Metodi. Il campione è stato inoltre suddiviso in due gruppi a seconda dello stato fertile o postmenopausale delle pazienti. Nel campione delle 284 pazienti, 89 (31,3%) sono state sottoposte ad anestesia locale con blocco paracervicale, mentre per le restanti 195 (68,7%) non si è fatto ricorso ad alcun tipo di anestesia. Le isteroscopie sono state eseguite per lo più in regime di Day surgery utilizzando i più diffusi e sperimentati sistemi ottici isteroscopici e l'anidride carbonica come mezzo di distensione della cavità uterina. In nessuna isteroscopia si sono verificate complicazioni importanti.
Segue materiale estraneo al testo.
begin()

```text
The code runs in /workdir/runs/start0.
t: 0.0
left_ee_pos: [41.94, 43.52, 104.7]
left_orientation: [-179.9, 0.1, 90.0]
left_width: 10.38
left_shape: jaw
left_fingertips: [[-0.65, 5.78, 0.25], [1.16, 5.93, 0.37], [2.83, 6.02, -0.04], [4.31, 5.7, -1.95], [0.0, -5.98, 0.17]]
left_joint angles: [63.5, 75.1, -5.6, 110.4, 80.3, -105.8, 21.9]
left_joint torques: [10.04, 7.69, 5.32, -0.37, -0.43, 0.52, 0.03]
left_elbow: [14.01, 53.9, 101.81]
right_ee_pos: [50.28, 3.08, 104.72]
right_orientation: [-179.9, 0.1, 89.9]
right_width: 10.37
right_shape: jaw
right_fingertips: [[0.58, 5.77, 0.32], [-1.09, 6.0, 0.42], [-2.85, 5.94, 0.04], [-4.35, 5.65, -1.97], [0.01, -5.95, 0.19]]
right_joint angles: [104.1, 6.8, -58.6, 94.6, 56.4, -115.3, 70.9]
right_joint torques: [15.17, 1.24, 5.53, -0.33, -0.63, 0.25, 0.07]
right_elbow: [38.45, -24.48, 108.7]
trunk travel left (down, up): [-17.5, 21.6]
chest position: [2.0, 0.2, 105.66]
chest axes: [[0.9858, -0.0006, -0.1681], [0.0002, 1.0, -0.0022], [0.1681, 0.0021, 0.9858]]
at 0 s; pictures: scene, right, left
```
Risultati. Sia nel gruppo di pazienti in età fertile, sia in quelle in postmenopausa, la principale indicazione all'isteroscopia è stato il sanguinamento uterino anomalo (AUB), per il quale sono state eseguite complessivamente 159/284 isteroscopie (56%), di cui 68 (42,8%) in pazienti in età fertile e 91 (57,2%) in pazienti in postmenopausa. Nel gruppo delle pazienti in postmenopausa l'isteroscopia è stata eseguita per tale indicazione nel 73,4% dei casi (91/124) mentre in età fertile nel 42,5% dei casi (68/160).
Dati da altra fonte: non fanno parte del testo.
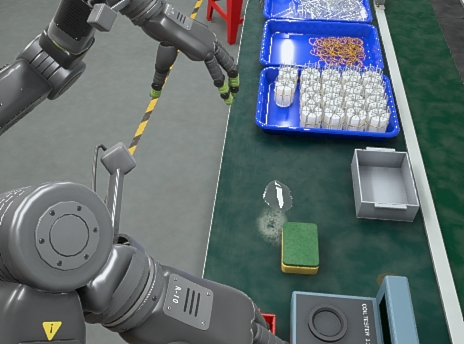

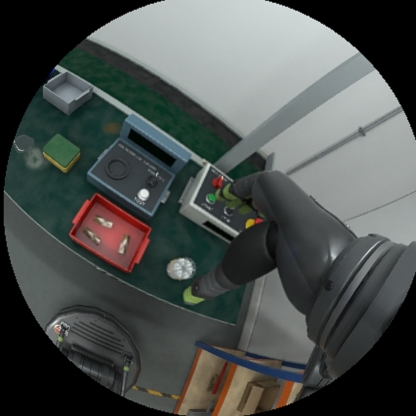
Conclusioni. Alla base del sanguinamento uterino anomalo in post-menopausa è stata evidenziata una ipo-atrofia endometriale in 59 delle 91 pazienti prese in esame (64,9%), mentre in età fertile la maggior parte dei 68 casi di AUB sono risultati di natura disfunzionale: l'esame istologico ha mostrato un endometrio proliferativo in 29 casi, secretivo in 7 e iperplastico in 12 casi (11 casi di iperplasia endometriale semplice senza atipie ed 1 di iperplasia complessa con atipie). Infine l'isteroscopia ha consentito di diagnosticare 6 casi di adenocarcinoma dell'endometrio (6,6% delle pazienti con AUB in postmenopausa).